Eux aussi sont en droit de souhaiter un Noël et une Nouvelle Année paisible et sans danger !

Les dauphins sont aussi des êtres qui aiment s'amuser. 
Pour la plupart, ils vivent parfaitement heureux lorsqu'ils sont en liberté, mais non lorsquils sont confinés dans des piscines en béton ou des baies closes pour satisfaire notre propre amusement, si loin de leurs amis et de leur famille, tout autant que de leur milieu de vie normal. La liberté est sans doute l'un de leurs autres souhaits !

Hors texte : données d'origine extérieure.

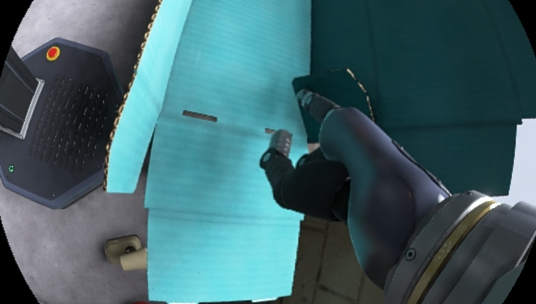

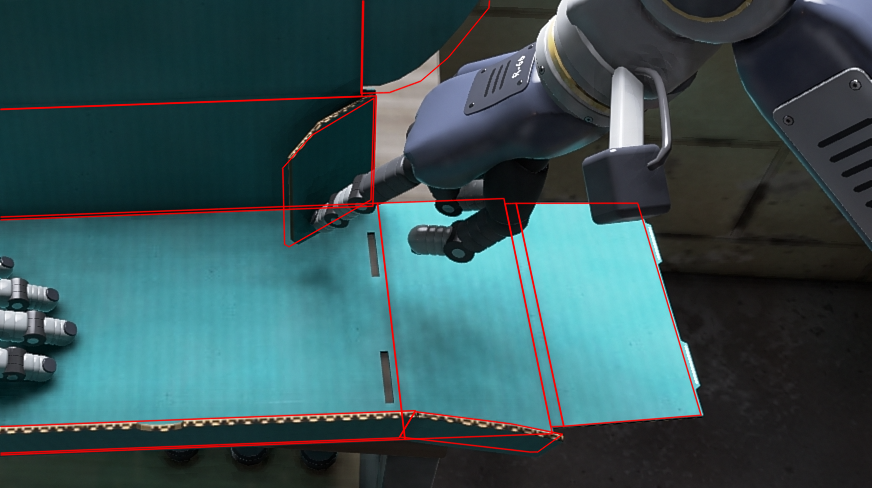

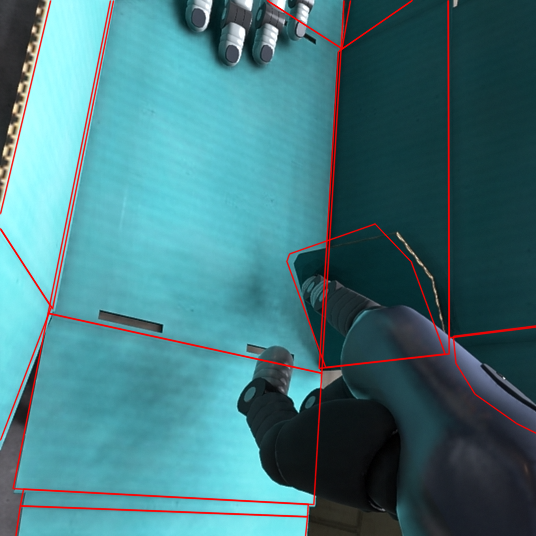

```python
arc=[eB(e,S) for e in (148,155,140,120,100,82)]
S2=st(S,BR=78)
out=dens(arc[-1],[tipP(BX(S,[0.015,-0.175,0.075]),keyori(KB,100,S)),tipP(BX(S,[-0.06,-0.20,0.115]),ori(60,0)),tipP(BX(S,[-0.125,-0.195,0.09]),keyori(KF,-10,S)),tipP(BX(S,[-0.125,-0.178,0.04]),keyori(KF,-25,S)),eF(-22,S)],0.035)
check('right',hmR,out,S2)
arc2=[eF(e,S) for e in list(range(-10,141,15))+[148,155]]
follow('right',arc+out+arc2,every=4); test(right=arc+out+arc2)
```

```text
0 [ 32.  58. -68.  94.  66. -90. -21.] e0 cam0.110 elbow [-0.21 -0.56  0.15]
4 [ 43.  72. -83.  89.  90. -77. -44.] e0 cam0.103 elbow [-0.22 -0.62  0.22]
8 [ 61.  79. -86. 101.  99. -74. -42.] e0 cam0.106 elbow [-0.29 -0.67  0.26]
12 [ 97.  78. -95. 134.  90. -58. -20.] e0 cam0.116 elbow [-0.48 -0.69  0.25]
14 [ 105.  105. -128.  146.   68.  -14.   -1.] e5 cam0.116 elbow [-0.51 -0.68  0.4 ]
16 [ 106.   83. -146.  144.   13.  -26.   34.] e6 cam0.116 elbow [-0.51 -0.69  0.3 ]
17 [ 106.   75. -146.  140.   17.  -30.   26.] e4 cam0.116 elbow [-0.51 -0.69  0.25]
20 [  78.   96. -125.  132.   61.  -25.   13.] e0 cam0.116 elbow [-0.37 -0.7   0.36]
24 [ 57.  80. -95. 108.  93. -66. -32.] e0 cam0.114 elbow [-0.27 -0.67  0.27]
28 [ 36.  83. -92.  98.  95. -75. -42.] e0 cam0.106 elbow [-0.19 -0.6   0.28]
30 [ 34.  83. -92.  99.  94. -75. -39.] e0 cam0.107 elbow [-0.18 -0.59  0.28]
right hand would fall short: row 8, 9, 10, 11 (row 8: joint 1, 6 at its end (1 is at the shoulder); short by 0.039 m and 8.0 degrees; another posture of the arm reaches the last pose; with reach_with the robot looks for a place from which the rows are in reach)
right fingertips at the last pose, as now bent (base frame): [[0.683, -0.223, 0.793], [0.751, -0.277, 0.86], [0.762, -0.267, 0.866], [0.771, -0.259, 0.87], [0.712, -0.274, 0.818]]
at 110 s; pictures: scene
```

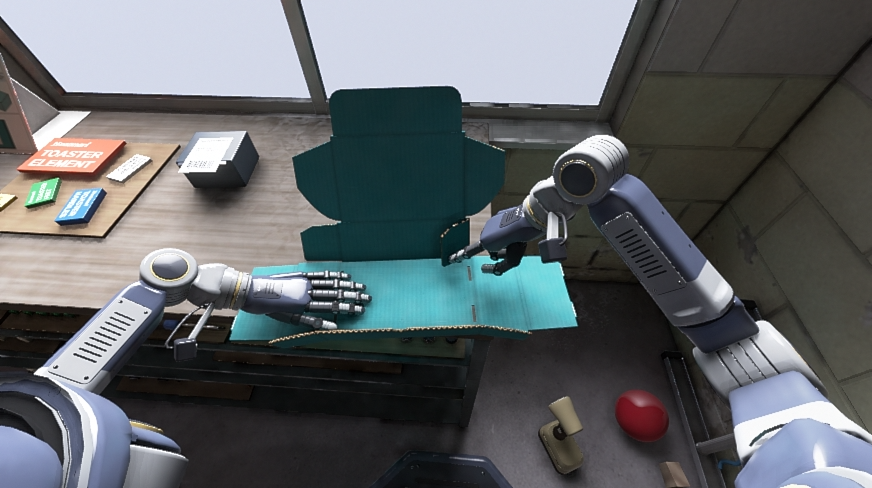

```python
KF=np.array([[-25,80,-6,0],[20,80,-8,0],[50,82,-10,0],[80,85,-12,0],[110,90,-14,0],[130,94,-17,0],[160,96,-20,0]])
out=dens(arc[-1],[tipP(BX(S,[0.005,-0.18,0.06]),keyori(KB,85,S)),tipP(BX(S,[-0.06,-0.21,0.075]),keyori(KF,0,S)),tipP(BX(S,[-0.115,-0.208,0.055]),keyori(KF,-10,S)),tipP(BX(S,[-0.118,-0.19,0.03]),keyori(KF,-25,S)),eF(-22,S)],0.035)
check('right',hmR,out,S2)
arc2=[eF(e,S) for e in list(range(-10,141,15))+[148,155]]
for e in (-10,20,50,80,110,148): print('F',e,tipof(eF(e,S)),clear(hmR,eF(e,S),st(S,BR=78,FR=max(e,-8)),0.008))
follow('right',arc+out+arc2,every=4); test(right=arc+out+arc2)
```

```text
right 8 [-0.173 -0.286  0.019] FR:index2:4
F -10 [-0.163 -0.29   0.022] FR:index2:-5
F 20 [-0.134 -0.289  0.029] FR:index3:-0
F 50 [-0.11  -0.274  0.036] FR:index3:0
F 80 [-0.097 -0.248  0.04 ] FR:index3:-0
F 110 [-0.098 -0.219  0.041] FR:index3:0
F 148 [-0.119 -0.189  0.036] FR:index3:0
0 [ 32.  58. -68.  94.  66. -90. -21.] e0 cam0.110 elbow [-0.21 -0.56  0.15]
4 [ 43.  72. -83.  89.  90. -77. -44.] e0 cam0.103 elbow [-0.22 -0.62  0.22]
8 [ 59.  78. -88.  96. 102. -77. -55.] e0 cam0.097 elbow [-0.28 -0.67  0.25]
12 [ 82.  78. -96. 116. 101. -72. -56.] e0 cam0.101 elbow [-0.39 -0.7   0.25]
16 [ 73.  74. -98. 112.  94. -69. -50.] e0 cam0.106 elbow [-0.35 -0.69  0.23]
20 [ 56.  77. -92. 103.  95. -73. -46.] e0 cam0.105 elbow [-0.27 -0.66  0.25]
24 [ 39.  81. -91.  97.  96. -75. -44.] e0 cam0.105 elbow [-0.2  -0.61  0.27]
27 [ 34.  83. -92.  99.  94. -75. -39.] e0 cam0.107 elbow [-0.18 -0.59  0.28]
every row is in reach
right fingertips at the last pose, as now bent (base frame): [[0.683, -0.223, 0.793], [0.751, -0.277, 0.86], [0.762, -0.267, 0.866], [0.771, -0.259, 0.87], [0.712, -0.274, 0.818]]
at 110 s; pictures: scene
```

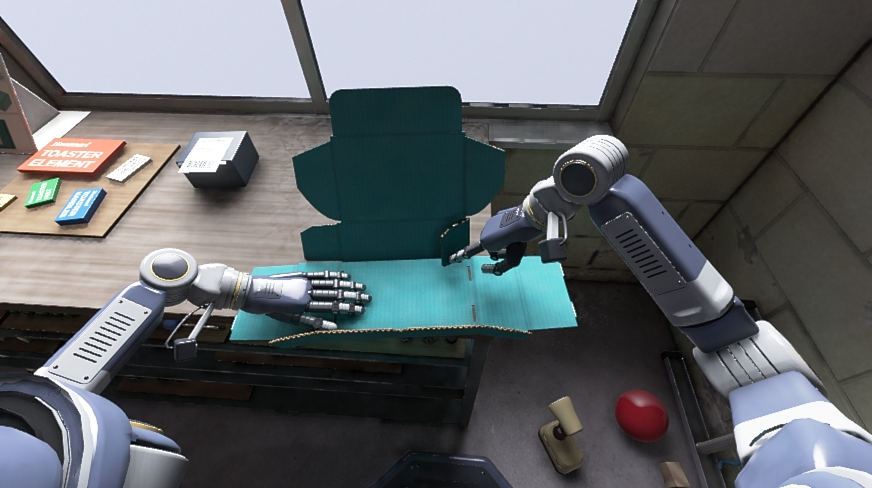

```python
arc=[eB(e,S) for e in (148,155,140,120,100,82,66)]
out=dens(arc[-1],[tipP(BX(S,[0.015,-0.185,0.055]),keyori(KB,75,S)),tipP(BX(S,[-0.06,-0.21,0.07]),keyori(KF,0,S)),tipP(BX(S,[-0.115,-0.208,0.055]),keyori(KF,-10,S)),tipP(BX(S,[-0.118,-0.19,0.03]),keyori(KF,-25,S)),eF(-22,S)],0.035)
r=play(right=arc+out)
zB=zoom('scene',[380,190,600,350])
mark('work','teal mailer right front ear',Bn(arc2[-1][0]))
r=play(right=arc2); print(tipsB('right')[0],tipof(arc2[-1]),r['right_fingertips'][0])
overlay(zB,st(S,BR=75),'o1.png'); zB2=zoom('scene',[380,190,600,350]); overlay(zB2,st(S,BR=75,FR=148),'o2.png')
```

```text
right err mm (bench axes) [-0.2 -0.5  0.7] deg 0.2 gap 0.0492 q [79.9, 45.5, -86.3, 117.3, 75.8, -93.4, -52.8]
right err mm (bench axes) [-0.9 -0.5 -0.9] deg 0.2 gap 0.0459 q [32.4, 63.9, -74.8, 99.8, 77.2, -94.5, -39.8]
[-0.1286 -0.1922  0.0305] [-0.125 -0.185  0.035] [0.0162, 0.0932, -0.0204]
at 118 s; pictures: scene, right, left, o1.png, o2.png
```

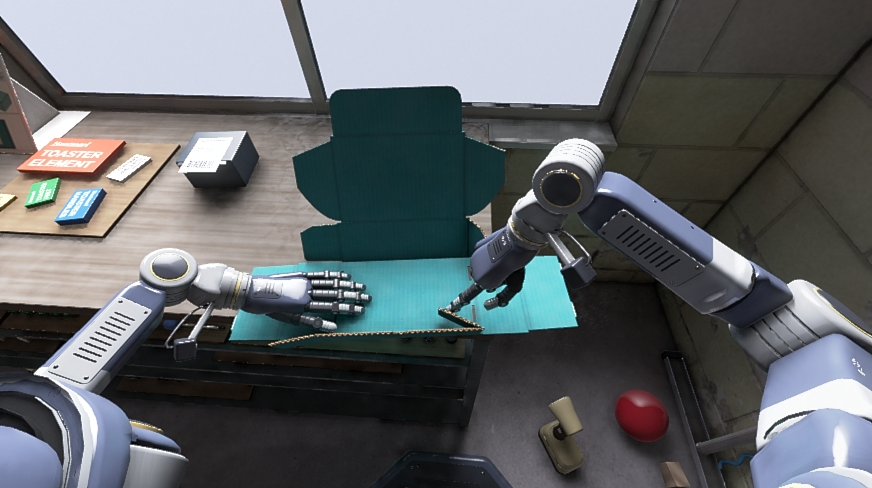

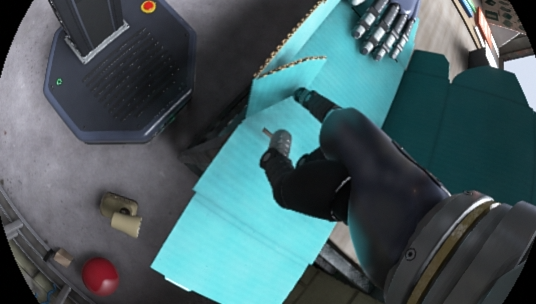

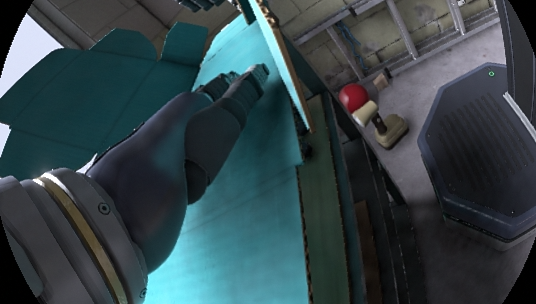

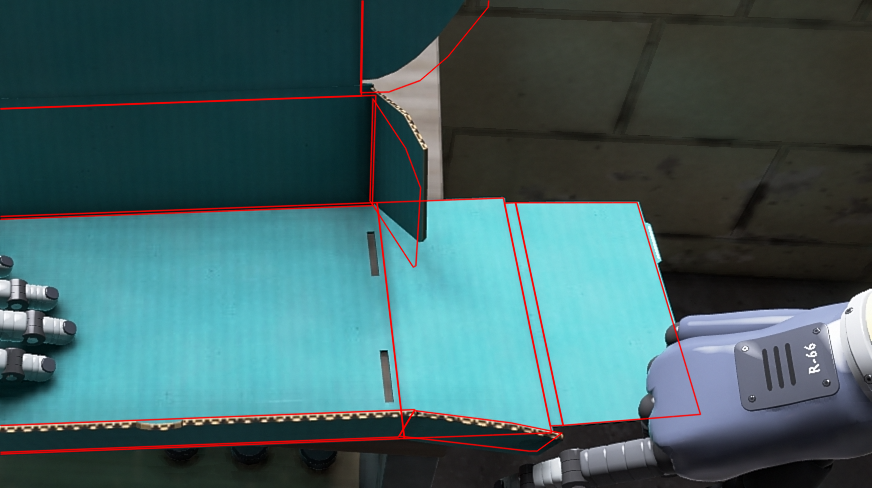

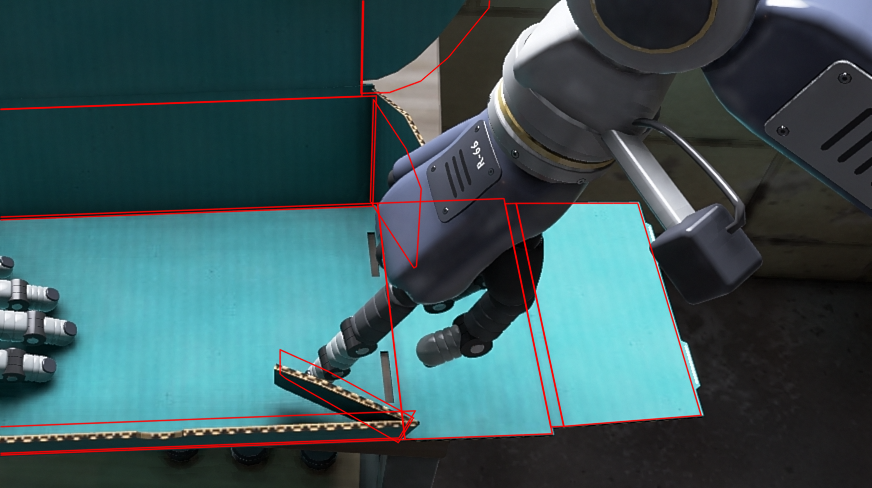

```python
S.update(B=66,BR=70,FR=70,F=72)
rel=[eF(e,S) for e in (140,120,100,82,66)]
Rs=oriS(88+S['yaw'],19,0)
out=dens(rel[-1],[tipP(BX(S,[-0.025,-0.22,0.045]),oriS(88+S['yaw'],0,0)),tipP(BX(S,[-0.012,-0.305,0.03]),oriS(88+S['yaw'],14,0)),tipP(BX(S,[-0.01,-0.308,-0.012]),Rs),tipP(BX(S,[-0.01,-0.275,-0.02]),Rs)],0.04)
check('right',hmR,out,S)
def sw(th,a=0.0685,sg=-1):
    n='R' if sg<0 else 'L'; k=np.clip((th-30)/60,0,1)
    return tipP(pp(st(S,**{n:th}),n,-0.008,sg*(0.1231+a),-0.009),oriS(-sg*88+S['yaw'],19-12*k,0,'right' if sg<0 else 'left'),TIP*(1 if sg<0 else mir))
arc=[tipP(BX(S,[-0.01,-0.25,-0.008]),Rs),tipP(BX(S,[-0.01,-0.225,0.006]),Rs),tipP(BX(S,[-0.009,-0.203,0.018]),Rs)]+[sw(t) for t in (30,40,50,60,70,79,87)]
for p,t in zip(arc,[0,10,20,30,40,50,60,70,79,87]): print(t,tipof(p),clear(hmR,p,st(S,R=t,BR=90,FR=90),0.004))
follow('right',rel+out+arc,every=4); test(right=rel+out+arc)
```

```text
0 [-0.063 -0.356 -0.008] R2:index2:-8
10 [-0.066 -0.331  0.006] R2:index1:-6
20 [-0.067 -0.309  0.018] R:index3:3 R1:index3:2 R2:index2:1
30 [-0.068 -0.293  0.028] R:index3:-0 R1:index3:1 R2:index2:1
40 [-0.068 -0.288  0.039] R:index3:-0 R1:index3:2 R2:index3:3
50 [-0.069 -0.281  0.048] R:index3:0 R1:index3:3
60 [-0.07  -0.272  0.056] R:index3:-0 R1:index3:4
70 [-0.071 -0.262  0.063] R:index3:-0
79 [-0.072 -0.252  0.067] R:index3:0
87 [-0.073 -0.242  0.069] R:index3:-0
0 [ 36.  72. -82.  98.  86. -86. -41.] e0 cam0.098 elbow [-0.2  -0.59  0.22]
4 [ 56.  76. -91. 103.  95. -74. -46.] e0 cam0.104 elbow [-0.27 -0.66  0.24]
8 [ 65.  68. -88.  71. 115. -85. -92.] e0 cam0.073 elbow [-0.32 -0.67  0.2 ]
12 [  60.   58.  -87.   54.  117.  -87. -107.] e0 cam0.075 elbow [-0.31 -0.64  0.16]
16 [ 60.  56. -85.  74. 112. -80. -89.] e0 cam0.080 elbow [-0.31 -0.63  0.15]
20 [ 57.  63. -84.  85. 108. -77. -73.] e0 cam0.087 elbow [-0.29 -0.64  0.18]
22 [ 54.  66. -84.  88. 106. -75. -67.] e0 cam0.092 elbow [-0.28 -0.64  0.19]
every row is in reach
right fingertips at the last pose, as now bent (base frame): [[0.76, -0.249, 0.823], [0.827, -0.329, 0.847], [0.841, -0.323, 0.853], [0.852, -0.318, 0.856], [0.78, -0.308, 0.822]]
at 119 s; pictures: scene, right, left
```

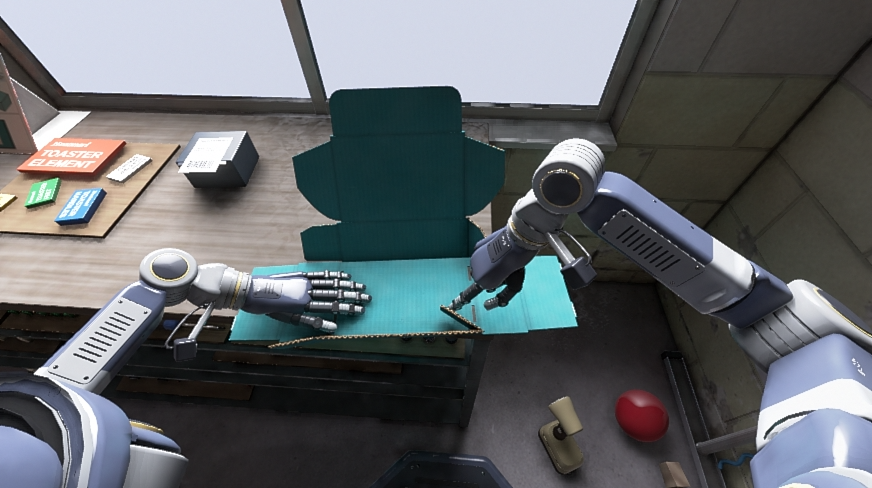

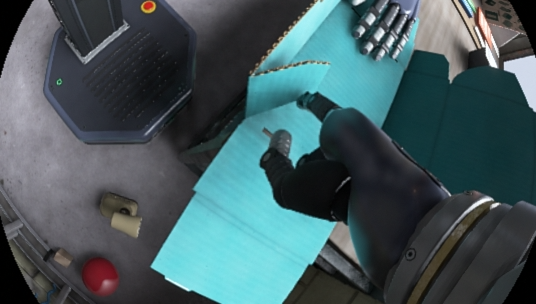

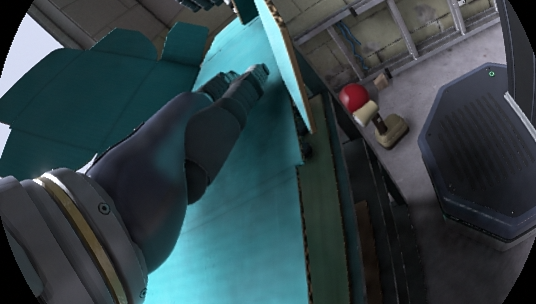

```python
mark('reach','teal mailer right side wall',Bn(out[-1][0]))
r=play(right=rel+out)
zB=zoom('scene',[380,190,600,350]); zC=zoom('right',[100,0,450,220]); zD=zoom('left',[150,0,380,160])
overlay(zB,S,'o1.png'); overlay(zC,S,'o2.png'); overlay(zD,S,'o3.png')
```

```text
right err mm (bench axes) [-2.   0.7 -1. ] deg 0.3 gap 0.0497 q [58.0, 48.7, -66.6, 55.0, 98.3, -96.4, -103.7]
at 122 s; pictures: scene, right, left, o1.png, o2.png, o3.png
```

Mark Simmonds, Directeur scientifique de renommée internationale à la WDCS ajoute :  
"Si je pouvais formuler des souhaits pour Noël aux dauphins, ce serait qu'il y ait un changement radical quant à notre façon de les voir. 
Les dauphins souffrent, car nombre de nos actes qui les tuent ou les blessent ont lieu en haute mer et hors de notre vue...

Si nous voulons vraiment que les dauphins soient heureux et en bonne santé en -delà en 2005, il importe que nous les traitions avec bien plus de respect. 
Il nous faut désormais reconnaître les dauphins comme les animaux hautement complexes qu'ils sont, et agir bien plus rapidement que nous le faisons pour mettre fin aux menaces quotidiennes auxquelles ils doivent faire face.

Des milliers de dauphins sont tués chaque année dans les filets de pêche européens. 
Et pourtant, il semble que nous ne soyons pas capables de prendre la moindre décision efficace pour mettre fin à ce massacre.

Nous sommes également en train d'émettre de sons de plus en plus puissants dans tous les océans du monde comme si de rien n'était - alors pourtant que nous savons parfaitement à quel point les cétacés sont dépendants du sens de l'audition et à quel point celui-ci est chez eux particulièrement sensible et vulnérable.  

En cette période de l'année dévolue à la paix et à la bonne volonté, puissions-nous étendre ces concepts jusqu'aux dauphins et à leurs familles".